In NuoDB, tables are partitioned by storage groups. Storage groups let users to decide where to store the data and how many copies of data should be stored. These policies will be established according to the user requirement for redundancy, continuous availability, and separate processing purposes. NuoDB uses two level mapping between a verison of a tuple and physical storage to define the policy. The first mapping maps a table, which is horizontally partitioned, partition to a storage group. The second mapping maps the storage to one or more storage managers, which represent physical storage units in the database.

Stored Procedures

Supported

NuoDB provides a SQL procedural language for users to create stored procedure, user-defined functions and triggers.
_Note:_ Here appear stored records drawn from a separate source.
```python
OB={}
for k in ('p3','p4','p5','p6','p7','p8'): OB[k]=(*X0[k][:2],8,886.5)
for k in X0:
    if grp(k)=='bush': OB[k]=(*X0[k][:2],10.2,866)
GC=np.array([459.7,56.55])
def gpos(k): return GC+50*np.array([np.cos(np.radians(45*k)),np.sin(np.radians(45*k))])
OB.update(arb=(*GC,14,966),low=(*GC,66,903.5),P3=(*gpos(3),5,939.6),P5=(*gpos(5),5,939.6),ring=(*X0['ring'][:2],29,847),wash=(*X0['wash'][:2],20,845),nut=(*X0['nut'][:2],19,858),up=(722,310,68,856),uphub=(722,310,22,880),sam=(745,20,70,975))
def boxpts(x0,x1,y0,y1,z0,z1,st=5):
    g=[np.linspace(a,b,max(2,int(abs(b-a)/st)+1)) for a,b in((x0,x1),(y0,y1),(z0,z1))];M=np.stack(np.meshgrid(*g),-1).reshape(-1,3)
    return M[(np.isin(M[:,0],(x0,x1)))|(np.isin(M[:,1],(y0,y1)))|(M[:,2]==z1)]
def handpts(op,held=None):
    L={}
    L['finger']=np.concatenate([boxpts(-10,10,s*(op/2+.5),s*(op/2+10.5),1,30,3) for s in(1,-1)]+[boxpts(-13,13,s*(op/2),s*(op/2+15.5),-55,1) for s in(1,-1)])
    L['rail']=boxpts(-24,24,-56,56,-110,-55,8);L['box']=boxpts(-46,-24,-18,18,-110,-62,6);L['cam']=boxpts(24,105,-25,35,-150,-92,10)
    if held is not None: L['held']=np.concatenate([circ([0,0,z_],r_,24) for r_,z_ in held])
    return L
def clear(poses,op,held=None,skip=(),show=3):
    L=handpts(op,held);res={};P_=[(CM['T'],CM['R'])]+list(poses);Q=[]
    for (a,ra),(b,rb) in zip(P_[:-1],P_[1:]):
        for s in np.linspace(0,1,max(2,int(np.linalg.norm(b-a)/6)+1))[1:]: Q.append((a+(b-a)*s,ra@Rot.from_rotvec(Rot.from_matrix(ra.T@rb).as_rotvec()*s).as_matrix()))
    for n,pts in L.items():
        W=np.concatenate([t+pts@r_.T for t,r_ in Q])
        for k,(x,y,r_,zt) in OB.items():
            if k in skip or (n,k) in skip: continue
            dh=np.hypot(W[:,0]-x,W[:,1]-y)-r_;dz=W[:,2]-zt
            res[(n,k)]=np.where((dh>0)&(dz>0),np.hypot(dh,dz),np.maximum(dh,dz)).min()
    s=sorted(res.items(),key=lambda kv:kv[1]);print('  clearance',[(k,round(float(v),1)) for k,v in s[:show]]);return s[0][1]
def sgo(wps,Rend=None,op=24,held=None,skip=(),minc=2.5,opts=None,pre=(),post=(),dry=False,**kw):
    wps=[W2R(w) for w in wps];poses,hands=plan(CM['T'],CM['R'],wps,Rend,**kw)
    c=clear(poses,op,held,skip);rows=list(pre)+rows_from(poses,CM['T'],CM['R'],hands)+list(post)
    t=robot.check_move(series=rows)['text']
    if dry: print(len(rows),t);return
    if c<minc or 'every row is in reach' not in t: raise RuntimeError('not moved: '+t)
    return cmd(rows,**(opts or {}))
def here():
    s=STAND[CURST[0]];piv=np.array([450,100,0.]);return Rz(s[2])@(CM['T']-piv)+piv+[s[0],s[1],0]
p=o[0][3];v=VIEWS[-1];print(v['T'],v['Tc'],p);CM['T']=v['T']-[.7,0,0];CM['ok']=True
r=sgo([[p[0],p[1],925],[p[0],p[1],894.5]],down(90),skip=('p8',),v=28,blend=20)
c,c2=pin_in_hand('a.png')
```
Also, NuoDB supports stored procedure, user-defined functions and triggers written in Java.

System Architecture

Shared-Nothing

NuoDB is a distributed database management system. Different from traditional databases, it separate transaction processing from storage management. It has two layers: the transactional layer and the storage management layer. The transactional layer is responsible for atomicity, consistency and isolation, while the storage management layer ensures the durability. The transactional tier is a in-memory tier, which can be seen as a on-demand cache. The storage management tier provides access to data when there is a cache-miss. The processes in transactional tier are called transaction Engines (TEs). The processes in storage management tier are called storage managers (SMs). All the processes in the transactional layer and the storage management layer are linked by a simple peer-to-peer communication protocol. When there is a cache miss in a TE, it can fetch data from any peers (other TEs have cached data or SMs have durable data). This model enables NuoDB to do on demand scale-out and live migration easily.

Views

Virtual Views

NuoDB supports view. Views in NuoDB are not physically materialized. The view will be run when the view is referenced by another query.